Among her many companions, Edith always had cats around. As a child she played with the barn cats. One cat in particular went missing during the winter and Edith pined away, thinking he would never come back. But when spring came, the cat came back. When Cindy was in college, she brought her a black and white kitten who loved to chase and retrieve balls. That cat lived a good long cat life of 18 years.
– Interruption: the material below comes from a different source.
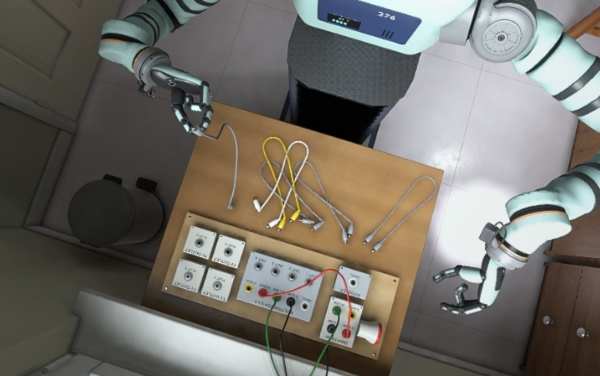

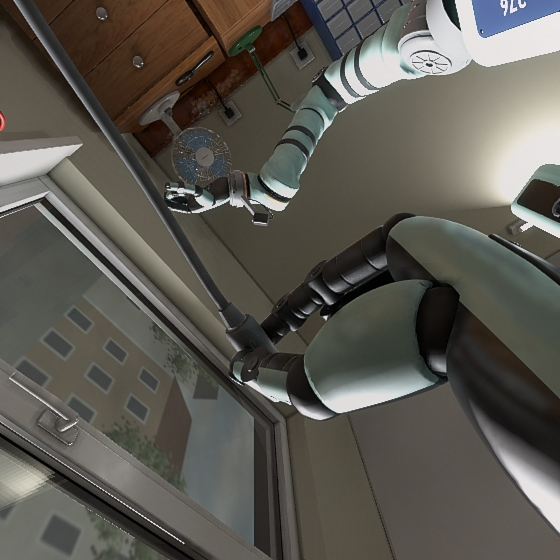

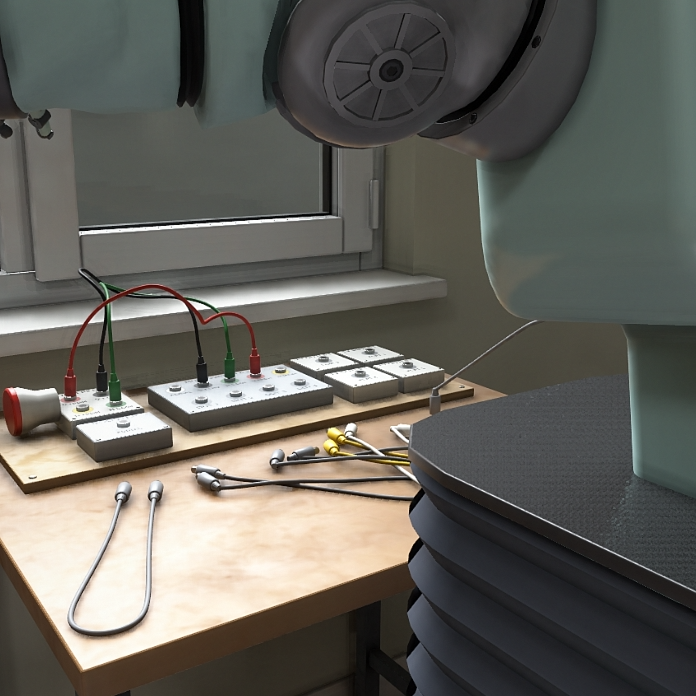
Cats were a major theme, with cat decorations all over the house. Natalie and Sharon received cat clocks, cat sweaters, cat hats, and cat calendars for birthday gifts. They will always remember the birthdays and holiday dinners with Edith, especially when she brought kugel or sweet and sour meatballs.

The last major event when Edith was able to go out and celebrate was for Cindy’s graduation in 2010, when she received her MFA in creative writing. But the last ten years were increasingly difficult for her, and she was blessed to have Cindy there for company, to take over the financial responsibilities, to take care of the cats, and eventually, to be her caretaker. Once Edith was diagnosed with cancer two years ago, she stopped going out entirely. Because she was so meticulous about her looks, she simply didn’t want to be seen in that condition.
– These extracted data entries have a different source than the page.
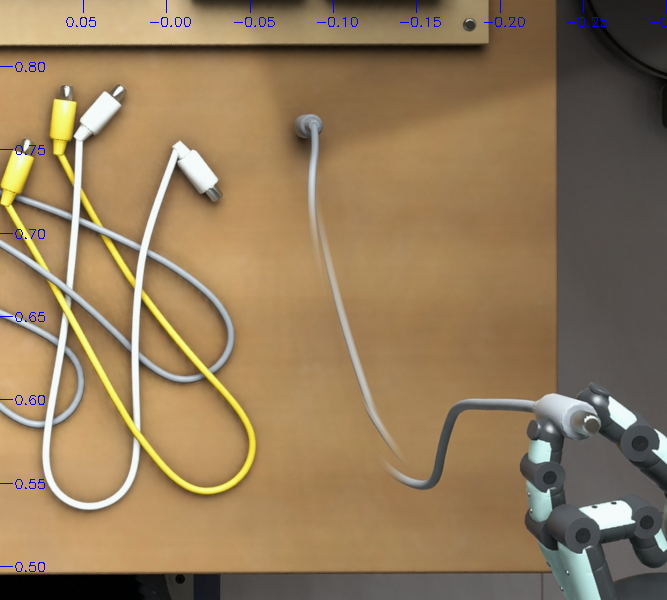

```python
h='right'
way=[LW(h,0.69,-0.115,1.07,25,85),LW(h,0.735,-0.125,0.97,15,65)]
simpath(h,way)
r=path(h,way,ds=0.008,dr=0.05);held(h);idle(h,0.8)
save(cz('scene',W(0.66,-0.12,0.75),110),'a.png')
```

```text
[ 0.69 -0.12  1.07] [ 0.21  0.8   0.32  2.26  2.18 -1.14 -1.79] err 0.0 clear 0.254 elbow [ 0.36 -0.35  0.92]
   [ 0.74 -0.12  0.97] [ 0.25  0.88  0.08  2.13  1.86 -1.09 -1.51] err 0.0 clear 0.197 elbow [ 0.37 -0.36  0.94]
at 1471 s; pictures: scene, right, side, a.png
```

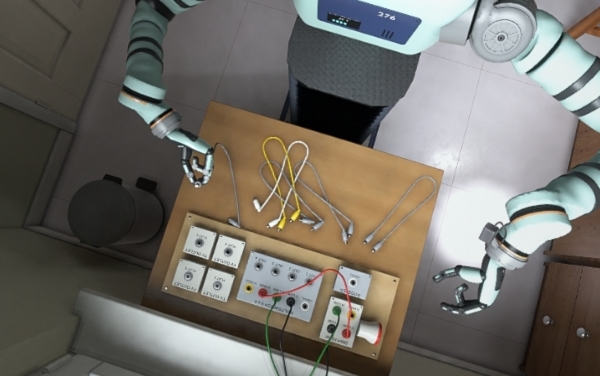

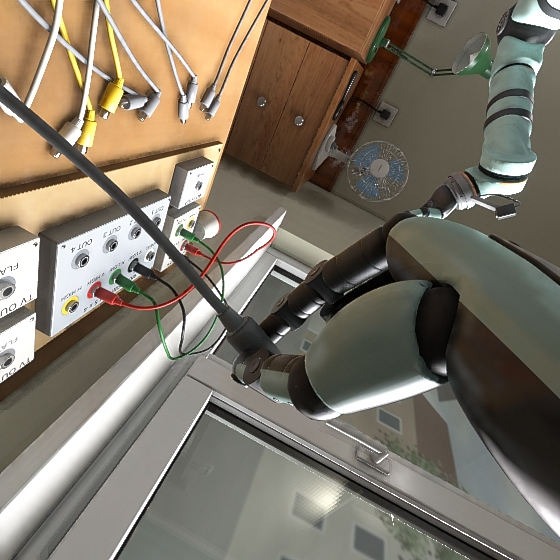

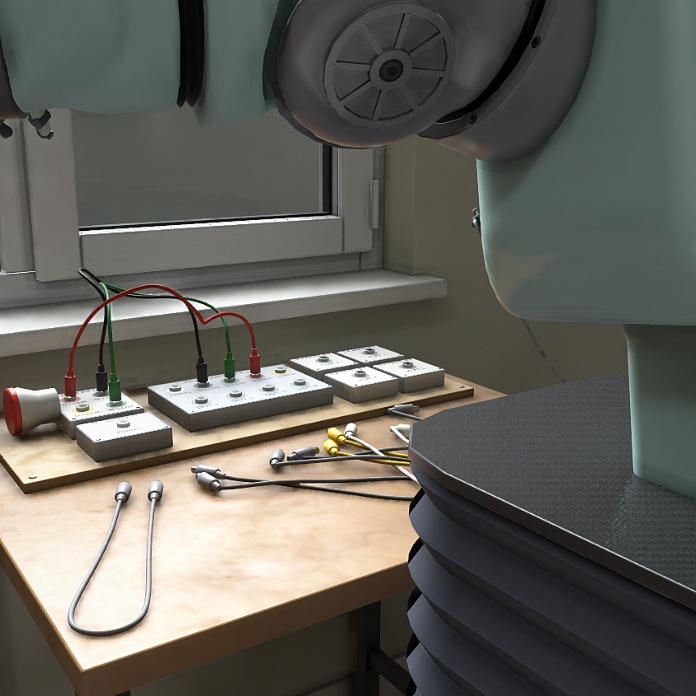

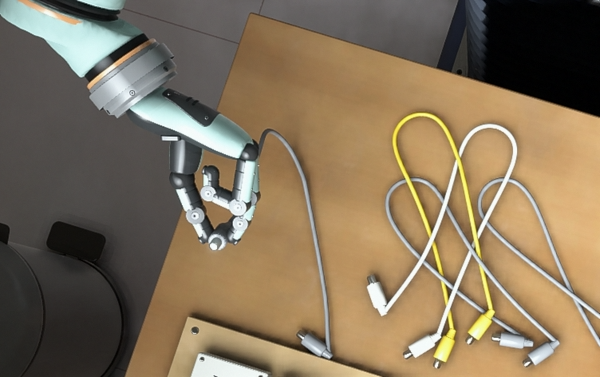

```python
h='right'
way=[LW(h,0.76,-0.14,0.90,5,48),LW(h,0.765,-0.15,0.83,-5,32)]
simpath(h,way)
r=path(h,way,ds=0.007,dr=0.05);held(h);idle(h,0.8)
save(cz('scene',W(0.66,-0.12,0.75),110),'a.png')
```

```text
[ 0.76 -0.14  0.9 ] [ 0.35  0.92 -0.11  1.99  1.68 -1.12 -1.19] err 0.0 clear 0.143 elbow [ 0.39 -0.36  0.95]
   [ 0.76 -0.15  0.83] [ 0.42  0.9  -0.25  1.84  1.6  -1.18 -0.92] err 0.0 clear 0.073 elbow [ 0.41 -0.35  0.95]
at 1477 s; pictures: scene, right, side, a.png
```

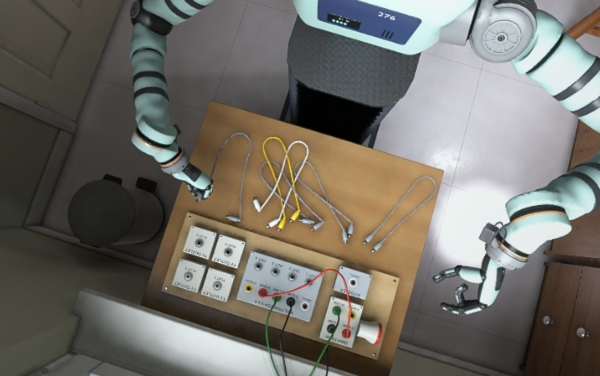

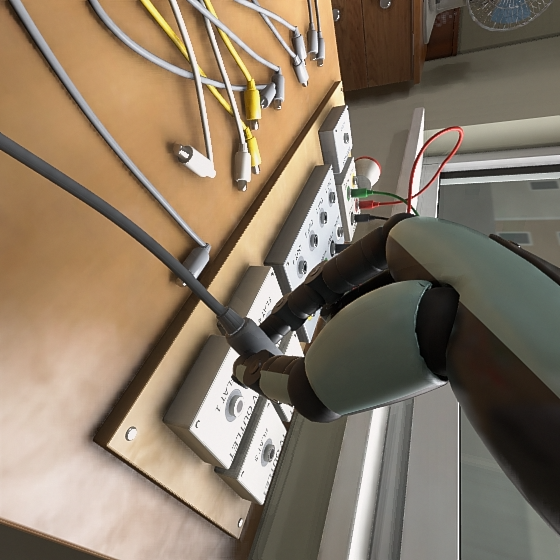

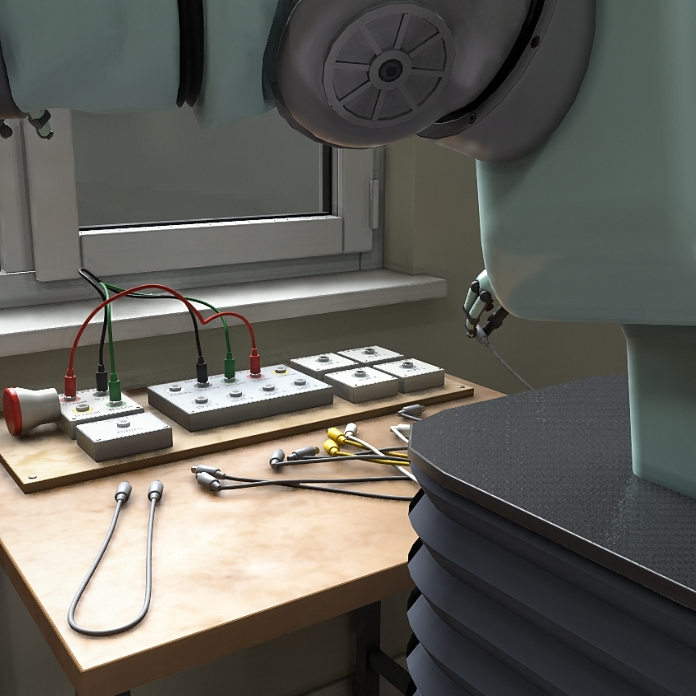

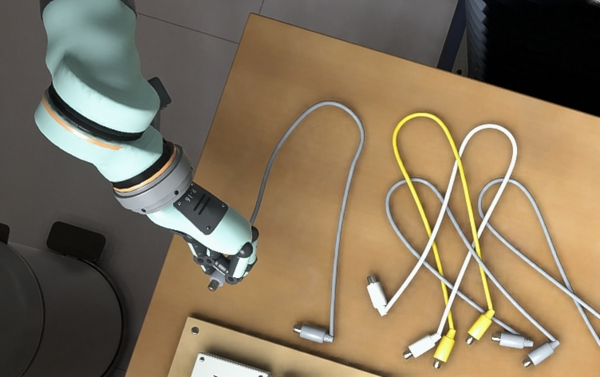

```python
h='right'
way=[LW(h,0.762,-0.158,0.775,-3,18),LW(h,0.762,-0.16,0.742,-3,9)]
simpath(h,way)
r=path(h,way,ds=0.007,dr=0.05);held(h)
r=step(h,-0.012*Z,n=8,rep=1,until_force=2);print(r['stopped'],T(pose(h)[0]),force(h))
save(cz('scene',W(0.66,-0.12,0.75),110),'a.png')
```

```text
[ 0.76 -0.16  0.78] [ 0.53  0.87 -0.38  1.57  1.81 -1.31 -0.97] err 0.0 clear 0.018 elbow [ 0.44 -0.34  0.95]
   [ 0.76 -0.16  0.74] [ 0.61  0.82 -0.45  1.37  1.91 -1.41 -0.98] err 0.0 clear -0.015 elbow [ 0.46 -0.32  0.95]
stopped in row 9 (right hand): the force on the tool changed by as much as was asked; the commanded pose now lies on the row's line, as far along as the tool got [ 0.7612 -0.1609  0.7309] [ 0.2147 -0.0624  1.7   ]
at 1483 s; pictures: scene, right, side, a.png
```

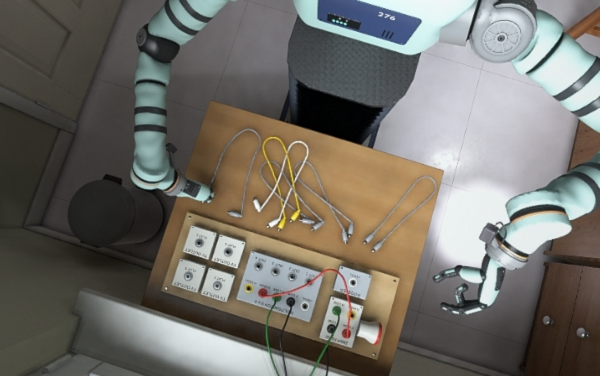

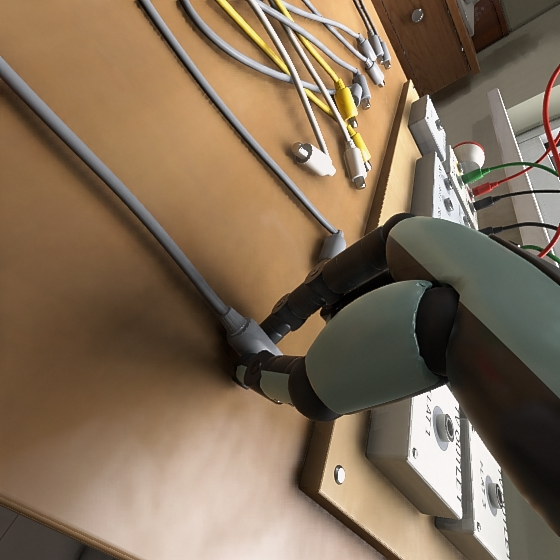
But in the end, you were all blessed to be able to see Edith in her final days and say goodbye. This was very hard for her, as undoubtedly it was for you as well. Yet you each made the effort to show her how much you loved her. Sharon made a special trip to visit her in the nursing home, and Natalie came with her parents to say goodbye as well. In fact, after Andy had said goodbye, the hospice nurse noticed how sad Edith had become. The nurse asked whether she was feeling bad that she would never see her son again. Miraculously, within an hour, Andy showed up again, and she got to see him one last time before she went into a coma.

The great artist Michelangelo once said,

“If we have been pleased with life, we should not be displeased with death,  since it comes from the hand of the same master.”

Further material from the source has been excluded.